クラルクはずる賢い男だった。とは言え自分の利益に関しては知恵が回るが、他のすべてのことには愚鈍であった彼は、恩人ナポレオンの運命の衰退を用心深く観察していた。フランス軍が劣勢との報が入れば、ナポレオンの不在を預かる摂政皇后マリア・ルイーザの前に姿を見せなくなったかと思うと、フランス軍勝利の報がもたらされたら、皇后の前に興奮した様子で馳せ参じた。彼は復位したルイ18世に臣従し、その見返りとして貴族入りした。主人と同様、政治信条さえも軽々と変えていた。ナポレオンの下では、独裁政治を支持しており、ルイ18世の下では、貴族院議員として「王と法は同じものであり、一方が望むことは、他方が望むことである」と高らかに言い張った。1815年にナポレオンがエルバ島を脱出してフランス本土に上陸した時、クラルクはナポレオンはどうしたらよいか途方に暮れた。ルイ18世はスルトを陸軍大臣から罷免し、クラルクを代わりに任命したが、ナポレオンが再び失脚することがなければ、国王との結びつきなど何の役にも立たなかっただろう。 タレーランが国王側についているのを見て、その行く末を疑う者は果たしていただろうか?クラルクはもはや逡巡せず、ルイ18世の後を追ってヘントに向かった。
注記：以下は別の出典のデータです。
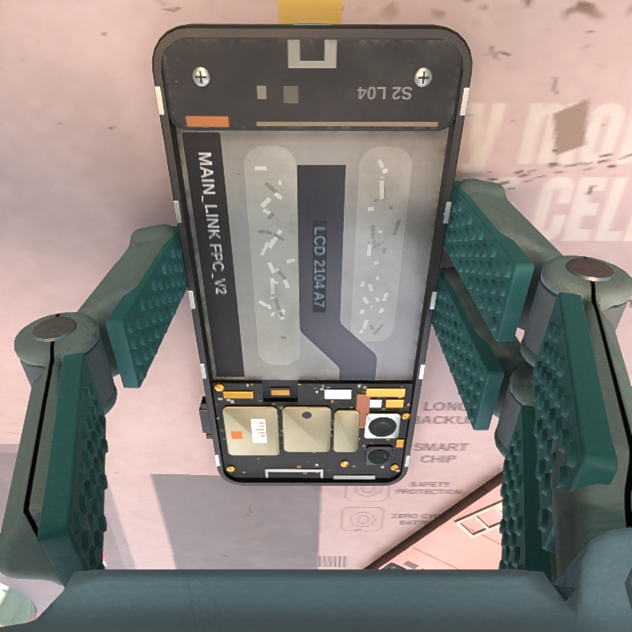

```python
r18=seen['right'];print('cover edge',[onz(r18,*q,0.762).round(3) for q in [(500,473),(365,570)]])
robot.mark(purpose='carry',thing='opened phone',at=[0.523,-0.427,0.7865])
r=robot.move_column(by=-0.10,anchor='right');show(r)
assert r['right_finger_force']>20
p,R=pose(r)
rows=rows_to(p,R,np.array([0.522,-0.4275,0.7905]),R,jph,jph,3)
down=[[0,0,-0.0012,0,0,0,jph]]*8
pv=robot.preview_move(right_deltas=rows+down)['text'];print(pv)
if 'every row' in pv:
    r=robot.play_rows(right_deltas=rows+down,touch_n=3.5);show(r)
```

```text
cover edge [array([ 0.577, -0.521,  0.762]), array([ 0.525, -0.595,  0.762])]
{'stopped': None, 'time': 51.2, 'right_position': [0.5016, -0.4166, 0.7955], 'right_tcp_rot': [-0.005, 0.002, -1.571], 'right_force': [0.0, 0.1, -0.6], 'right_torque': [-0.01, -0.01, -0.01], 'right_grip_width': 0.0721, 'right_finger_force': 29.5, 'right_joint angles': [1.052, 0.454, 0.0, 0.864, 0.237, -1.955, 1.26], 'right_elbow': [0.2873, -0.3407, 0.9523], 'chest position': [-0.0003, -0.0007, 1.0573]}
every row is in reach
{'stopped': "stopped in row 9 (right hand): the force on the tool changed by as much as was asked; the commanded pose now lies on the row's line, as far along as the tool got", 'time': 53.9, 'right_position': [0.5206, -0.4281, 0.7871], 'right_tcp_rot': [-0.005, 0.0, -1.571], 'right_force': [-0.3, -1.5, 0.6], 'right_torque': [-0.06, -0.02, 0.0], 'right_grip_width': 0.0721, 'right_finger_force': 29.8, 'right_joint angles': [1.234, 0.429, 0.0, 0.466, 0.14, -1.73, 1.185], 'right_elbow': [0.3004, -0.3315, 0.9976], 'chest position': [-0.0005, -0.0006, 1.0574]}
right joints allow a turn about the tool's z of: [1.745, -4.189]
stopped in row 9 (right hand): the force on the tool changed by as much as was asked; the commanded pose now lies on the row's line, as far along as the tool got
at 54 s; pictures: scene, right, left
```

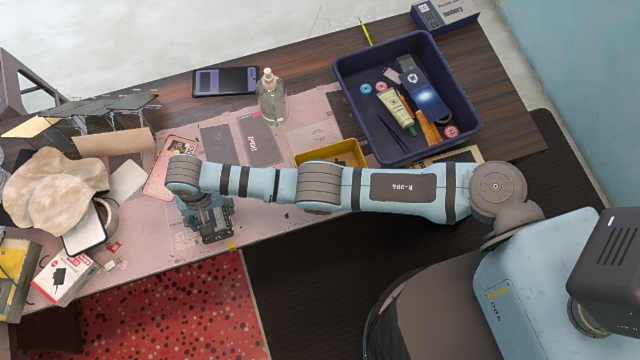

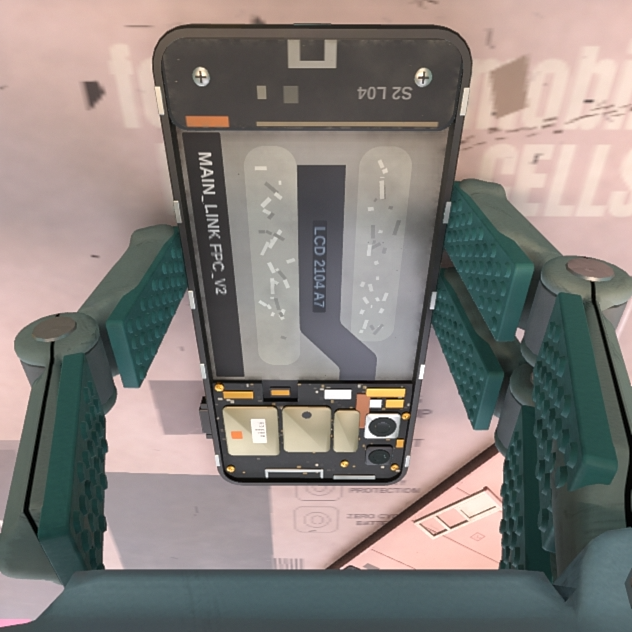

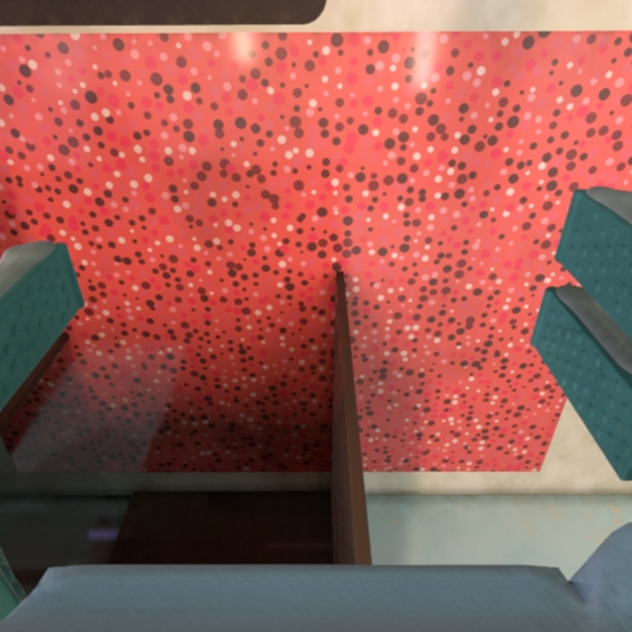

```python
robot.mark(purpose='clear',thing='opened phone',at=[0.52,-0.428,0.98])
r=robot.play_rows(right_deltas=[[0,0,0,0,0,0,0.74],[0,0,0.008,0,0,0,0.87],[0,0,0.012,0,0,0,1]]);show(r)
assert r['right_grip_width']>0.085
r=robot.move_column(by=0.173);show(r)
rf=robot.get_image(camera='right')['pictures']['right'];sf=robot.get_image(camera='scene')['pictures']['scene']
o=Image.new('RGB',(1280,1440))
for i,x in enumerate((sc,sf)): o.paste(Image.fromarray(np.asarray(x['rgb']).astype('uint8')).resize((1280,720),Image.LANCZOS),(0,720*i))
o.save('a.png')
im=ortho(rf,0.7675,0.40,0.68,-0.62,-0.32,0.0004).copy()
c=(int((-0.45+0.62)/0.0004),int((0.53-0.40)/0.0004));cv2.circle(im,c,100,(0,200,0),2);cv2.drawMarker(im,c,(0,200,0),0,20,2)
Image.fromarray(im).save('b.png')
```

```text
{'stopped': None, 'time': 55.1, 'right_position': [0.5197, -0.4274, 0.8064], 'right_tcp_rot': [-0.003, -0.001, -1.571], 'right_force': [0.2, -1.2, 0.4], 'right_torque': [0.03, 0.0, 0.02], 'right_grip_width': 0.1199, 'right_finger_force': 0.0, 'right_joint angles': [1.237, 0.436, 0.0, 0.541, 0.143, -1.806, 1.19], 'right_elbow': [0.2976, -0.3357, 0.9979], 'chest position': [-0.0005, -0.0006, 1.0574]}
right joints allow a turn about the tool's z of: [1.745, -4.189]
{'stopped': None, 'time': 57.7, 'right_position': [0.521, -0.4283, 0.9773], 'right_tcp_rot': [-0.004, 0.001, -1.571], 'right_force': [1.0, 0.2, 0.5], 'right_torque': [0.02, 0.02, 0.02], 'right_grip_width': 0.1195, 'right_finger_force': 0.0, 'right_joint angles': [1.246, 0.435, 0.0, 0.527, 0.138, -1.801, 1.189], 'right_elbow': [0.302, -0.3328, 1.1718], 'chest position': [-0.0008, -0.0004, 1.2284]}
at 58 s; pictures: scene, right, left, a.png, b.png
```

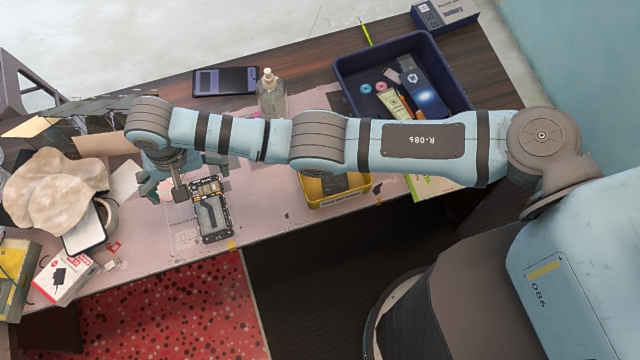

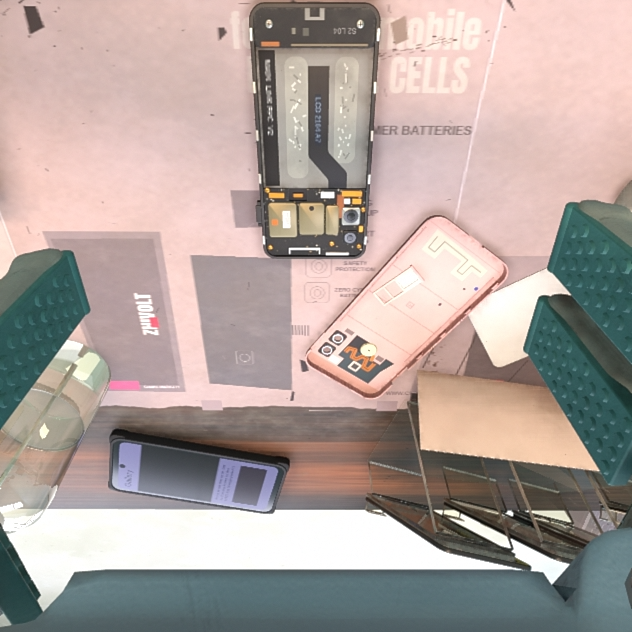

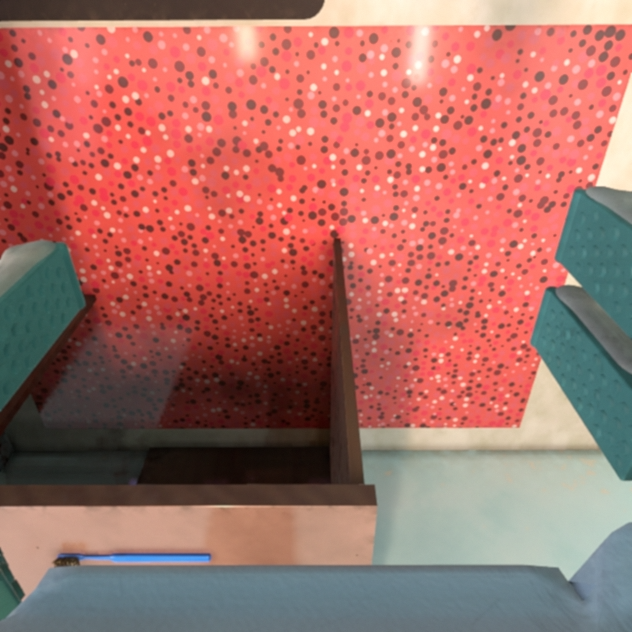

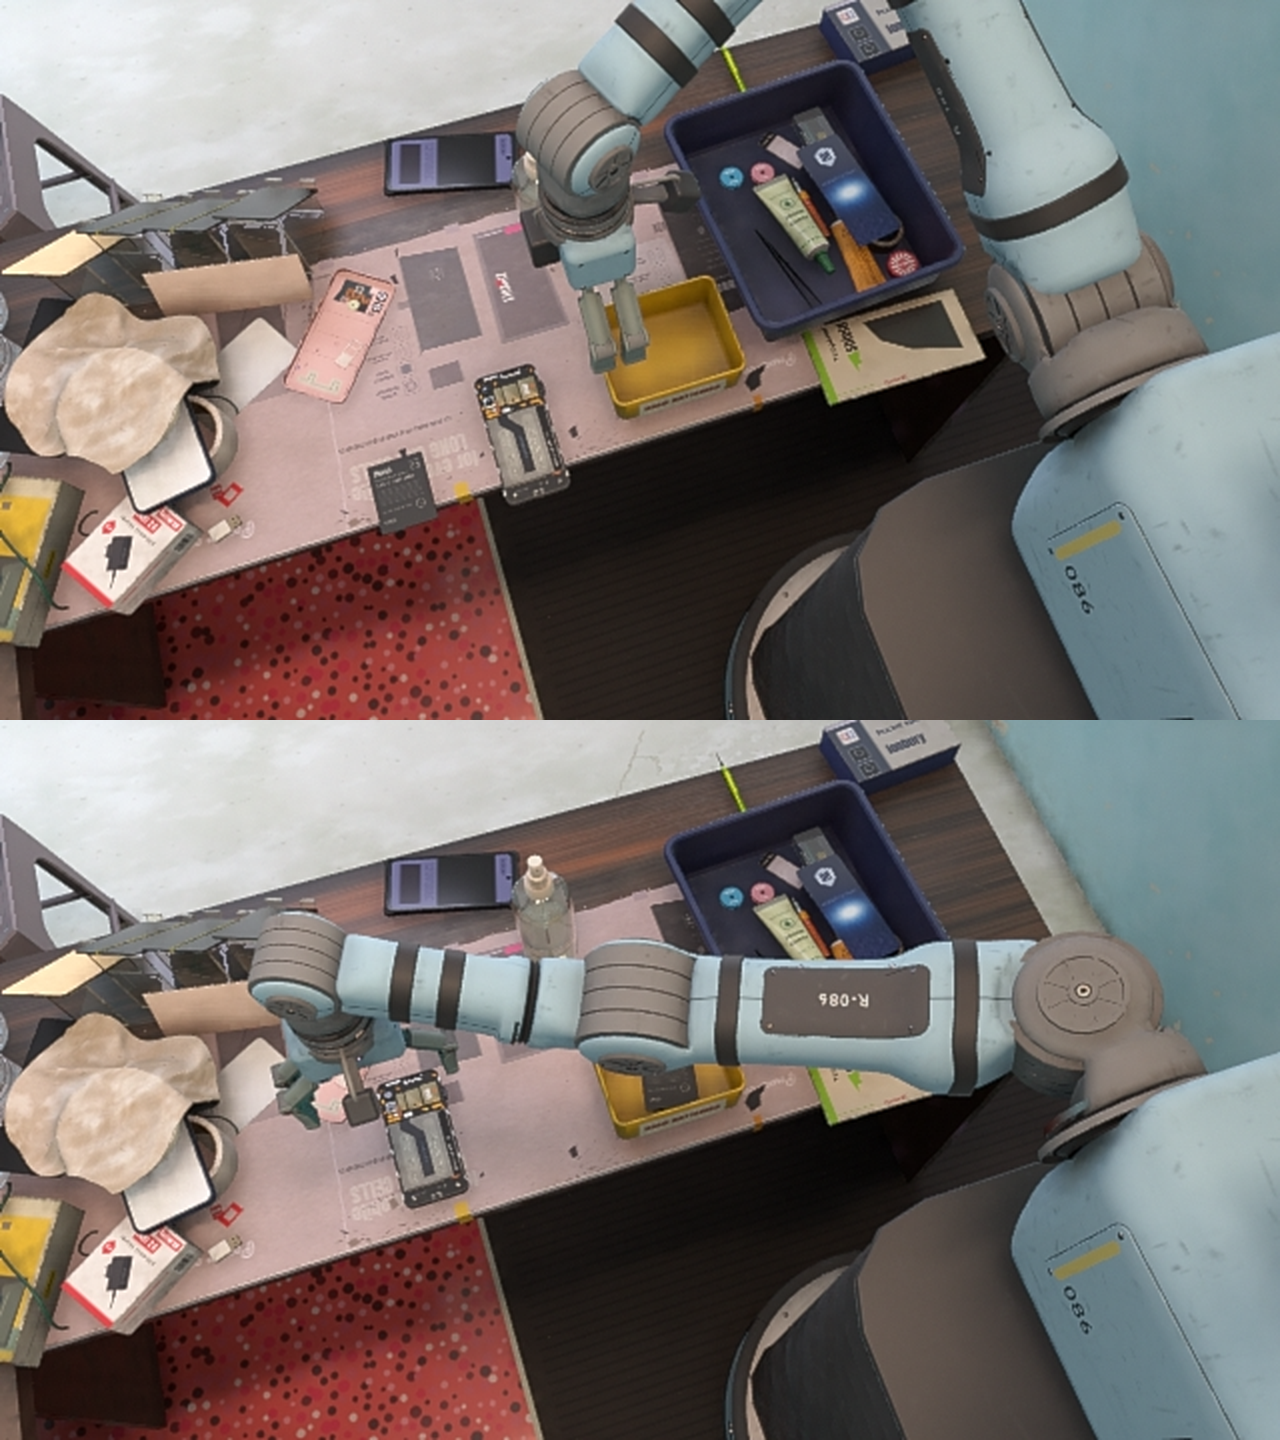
ブルボンが再度復古すると、フェルトレ公爵は再び陸軍大臣の任に就き、軍部に大きな損害を与えたことで、彼の行政能力の如何を証明した。1817年には解任されたが、フランス元帥となり、ルーアンの第15師団の総督に任命された。しかし、長くその名誉ある地位に留まることはできなかった。相当な財産と悪評を後に残し、クラルクは1818年に死去する。